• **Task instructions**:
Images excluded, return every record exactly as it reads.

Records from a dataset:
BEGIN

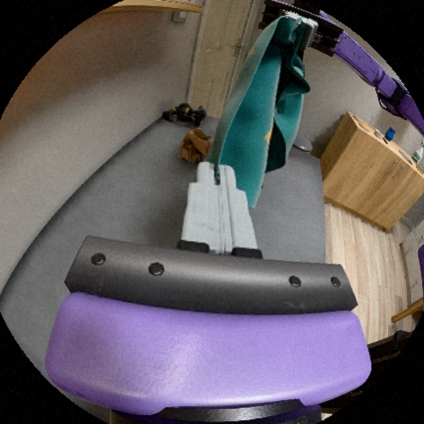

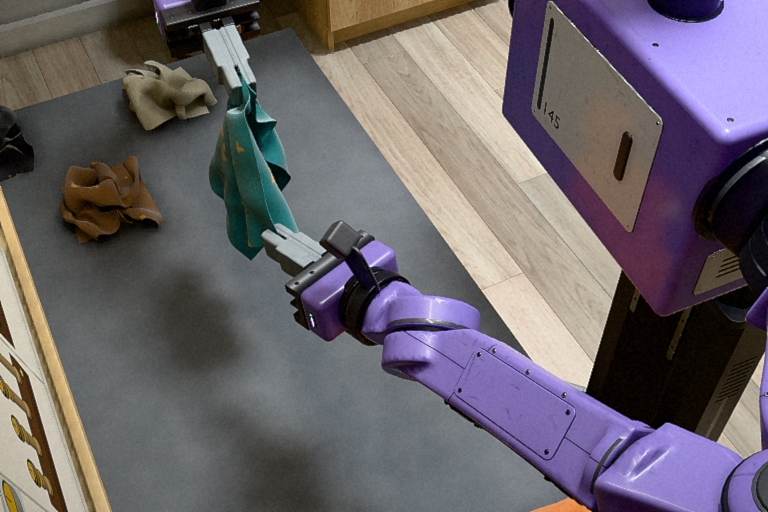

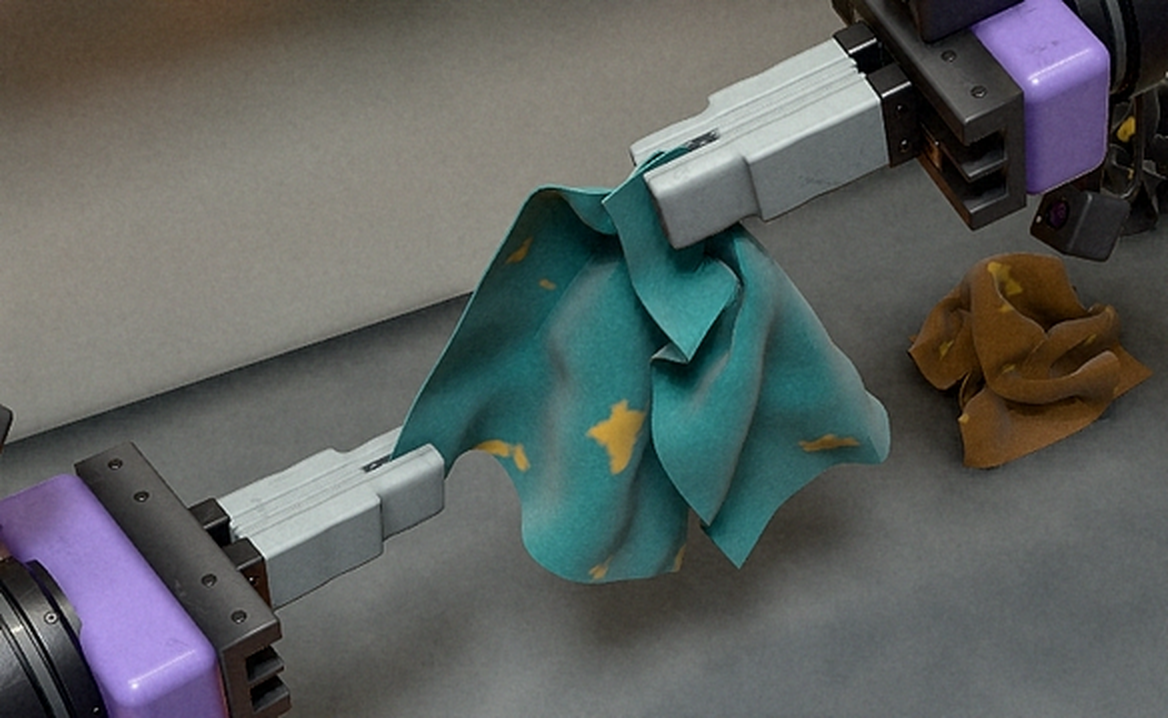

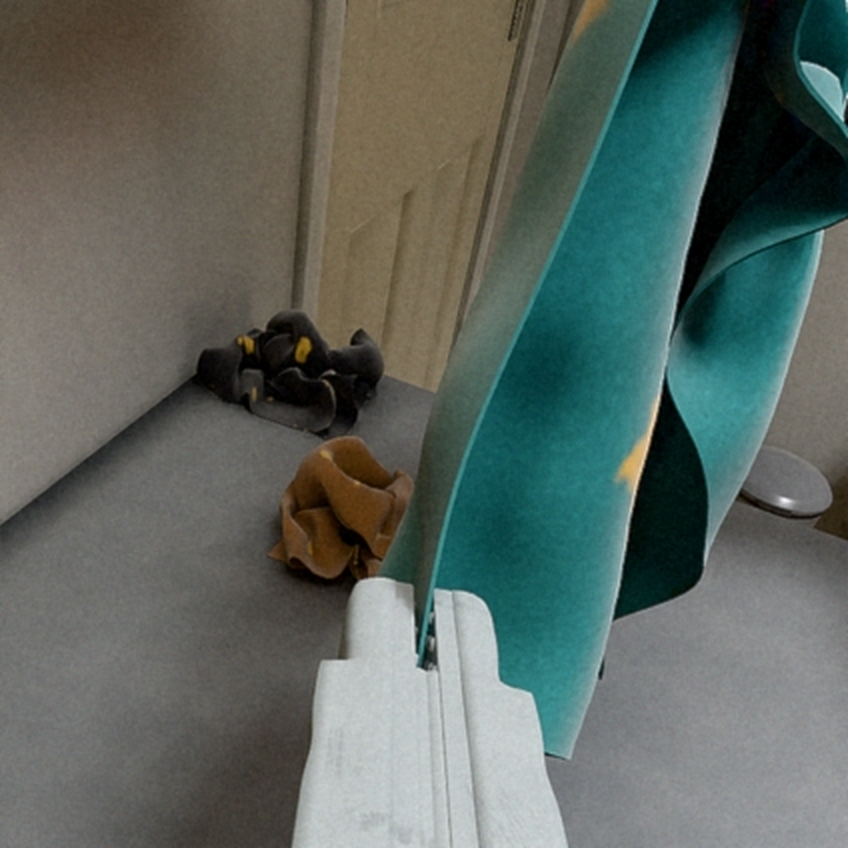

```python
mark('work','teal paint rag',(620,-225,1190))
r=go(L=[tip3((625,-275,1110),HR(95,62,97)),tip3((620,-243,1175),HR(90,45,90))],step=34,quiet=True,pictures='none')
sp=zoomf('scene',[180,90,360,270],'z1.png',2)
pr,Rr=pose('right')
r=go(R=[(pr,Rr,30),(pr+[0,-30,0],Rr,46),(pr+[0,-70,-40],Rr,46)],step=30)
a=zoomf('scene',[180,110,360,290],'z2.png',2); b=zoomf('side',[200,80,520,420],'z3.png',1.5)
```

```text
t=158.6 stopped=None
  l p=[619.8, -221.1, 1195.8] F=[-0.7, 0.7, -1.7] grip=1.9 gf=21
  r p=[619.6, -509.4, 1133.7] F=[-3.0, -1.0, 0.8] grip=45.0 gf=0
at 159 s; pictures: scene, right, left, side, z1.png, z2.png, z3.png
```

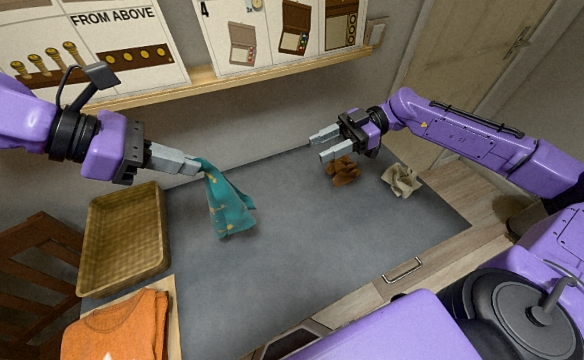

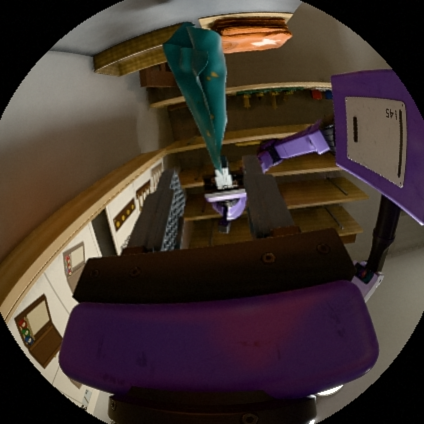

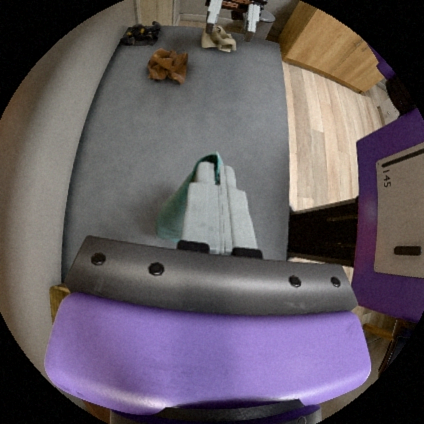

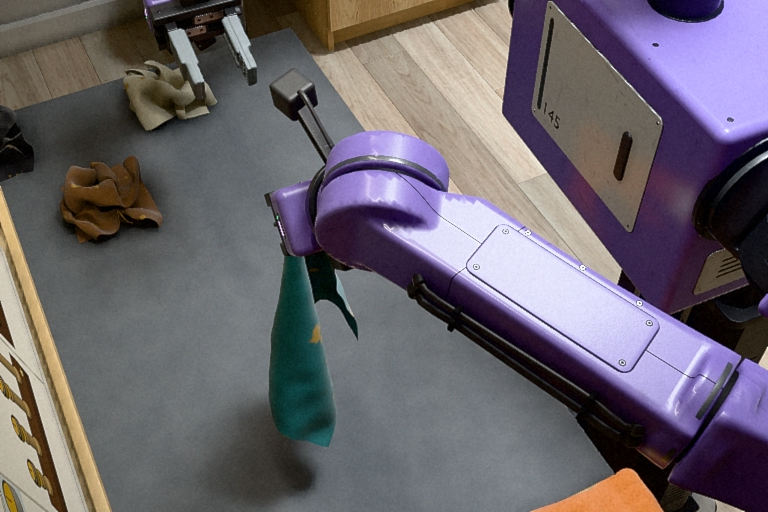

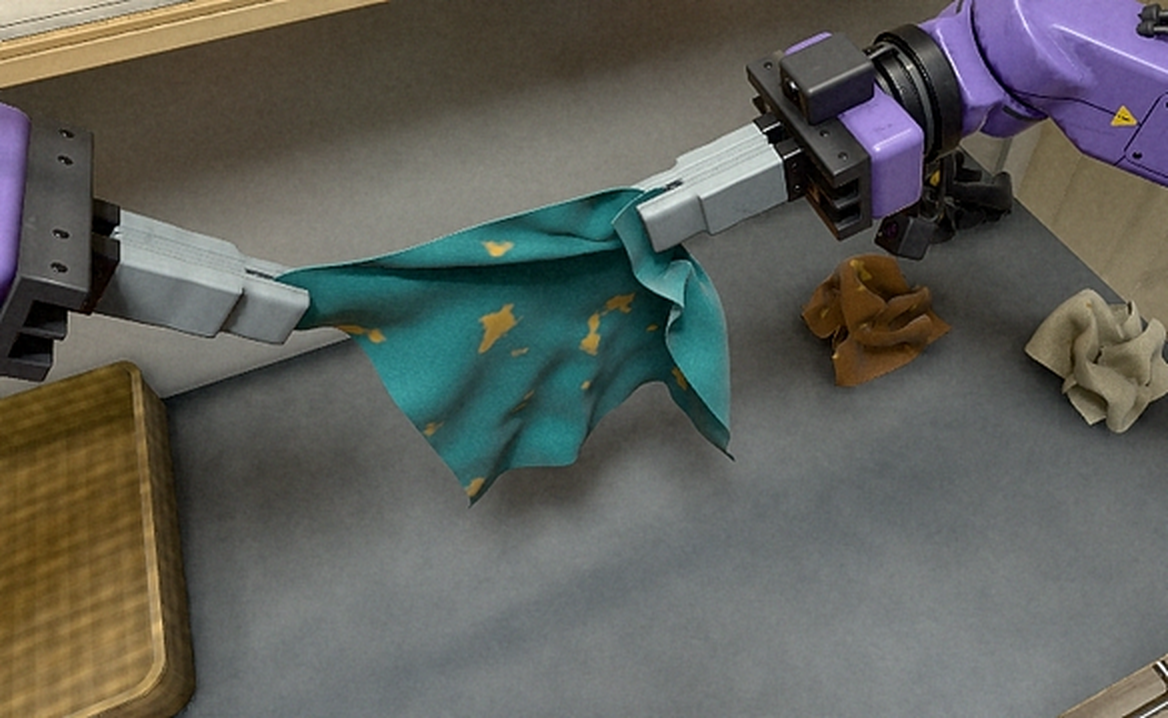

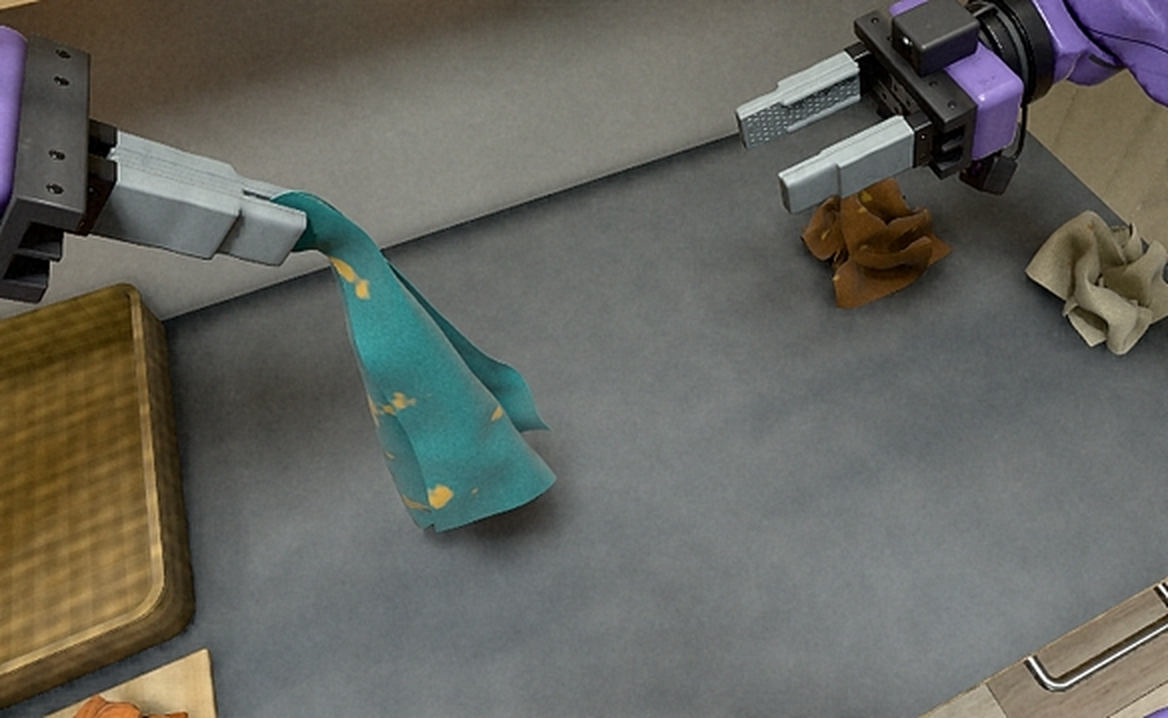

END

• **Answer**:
```python
mark('work','teal paint rag',(620,-225,1190))
r=go(L=[tip3((625,-275,1110),HR(95,62,97)),tip3((620,-243,1175),HR(90,45,90))],step=34,quiet=True,pictures='none')
sp=zoomf('scene',[180,90,360,270],'z1.png',2)
pr,Rr=pose('right')
r=go(R=[(pr,Rr,30),(pr+[0,-30,0],Rr,46),(pr+[0,-70,-40],Rr,46)],step=30)
a=zoomf('scene',[180,110,360,290],'z2.png',2); b=zoomf('side',[200,80,520,420],'z3.png',1.5)
```

```text
t=158.6 stopped=None
  l p=[619.8, -221.1, 1195.8] F=[-0.7, 0.7, -1.7] grip=1.9 gf=21
  r p=[619.6, -509.4, 1133.7] F=[-3.0, -1.0, 0.8] grip=45.0 gf=0
at 159 s; pictures: scene, right, left, side, z1.png, z2.png, z3.png
```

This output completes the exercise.